You're reading: Pakistan navy travels far to reach flood victims

Pakistani navy boats sped across miles of flood waters on Sunday as the military took a lead role in rescuing survivors from a devastating disaster that has killed 1,600 people and left two million homeless.

The Pakistani military has maintained a dominant role in foreign and security policy even during civilian rule, and has come to the fore during natural disasters, such as in the aftermath of the 2005 earthquake.

The civilian government has meanwhile appeared overwhelmed and President Asif Ali Zardari has been singled out for criticism for remaining on an official visit to Europe as the country suffered its worst floods in 80 years.

But analysts do not expect the government’s heavily criticised handling of the crisis to encourage the military, which has ruled for more than half of Pakistan’s history, to try to seize power.

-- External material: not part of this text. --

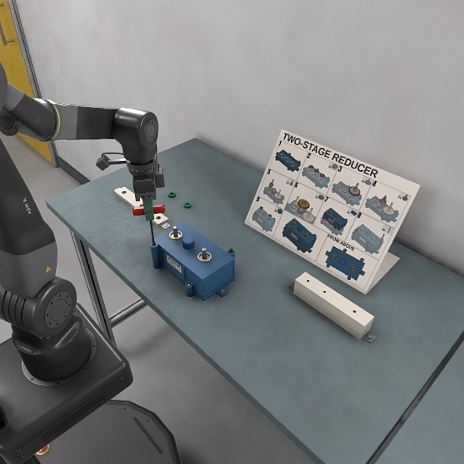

Heavy rain is forecast to further lash the country in the next 36 hours.

Rubber and wooden navy boats set out from areas in Sindh province, where flood waters burst from the Indus River across vast distances, to help Pakistanis who have watched safe ground shrink by the hour and waters swallow up their livestock.

"We have been doing this for several days," said navy officer Akhter Mahmood after his boat travelled through about 20 km (12 miles) of flood water.

Women, chest-deep in water, carried chickens and clothes on their heads before entering navy boats. "I thought the waters would go away," said Sakina. "I want to come back."

Zardari drew fire for leaving the country for official visits in Europe during the crisis. He said the prime minister was handling the catastrophe and informing him of developments.

GETTING WORSE

Floods wiped out Mohammad Saleem’s home and grocery store in the village of Kot Addu. "We have not received any help from the government so far and I am sure any foreign help that will come will never reach us," he said.

Even though relief efforts may have improved the military’s standing, and widened the perception that Pakistani civilian governments are too weak and inefficient to cope with disasters, analysts do not see any threat to the current administration.

The army is busy fighting Taliban insurgents and does not want to be strapped with Pakistan’s enormous problems; from costly rebuilding after the floods, to the struggle to attract foreign investment in a troubled economy, to widespread poverty.

"I don’t think they are willing to dump Zardari," said Kamran Bokhari, Regional Director, Middle East and South Asia at global intelligence firm STRATFOR.

"The current army leadership … is very clear that there is a war that needs to be waged."

Foreign aid organisations, also playing a much bigger role than the government, say weather has hampered relief efforts.

Floodwaters have roared down from the northwest to the agricultural heartland of Punjab and on to southern Sindh along a trail more than 1,000 km (600 miles) long.

The flooding, brought on by unusually strong monsoon rains, has destroyed 360,000 houses, aid groups say.

"We are very concerned because the situation is getting worse and worse," said Maurizio Giuliano, spokesman for the U.N. Office for the Coordination of Humanitarian Affairs.

Hundreds of millions of dollars in humanitarian relief will be needed in the coming months alone, he said. Billions may be needed to rebuild infrastructure in the long term.

In Punjab alone, 1.4 million acres of land was destroyed. The economy, which depends heavily on agriculture and foreign aid, has taken a major hit.

In some areas, only the tops of trees and telephone poles are visible. Pakistanis fighting to hold on to anything they can walked waist-deep in water carrying logs from their shattered homes.

Even before the floods, Pakistan was struggling to tame inflation that averaged 11.7 percent for the last fiscal year. In Swat Valley, one of the hardest hit areas, tomato prices have more than tripled since the floods hit.

"Our country has gone back several years," Prime Minister Yusuf Raza Gilani told reporters on a visit to Sindh province.

In Punjab, hundreds of people were evacuated from drenched areas to a railway track on higher ground.
"What we are wearing is all that we have, the rest is all gone — our house, animals, wheat we had stored, everything has been destroyed," university student Fiza Batool said as she fed her 10-year-old sister biscuits.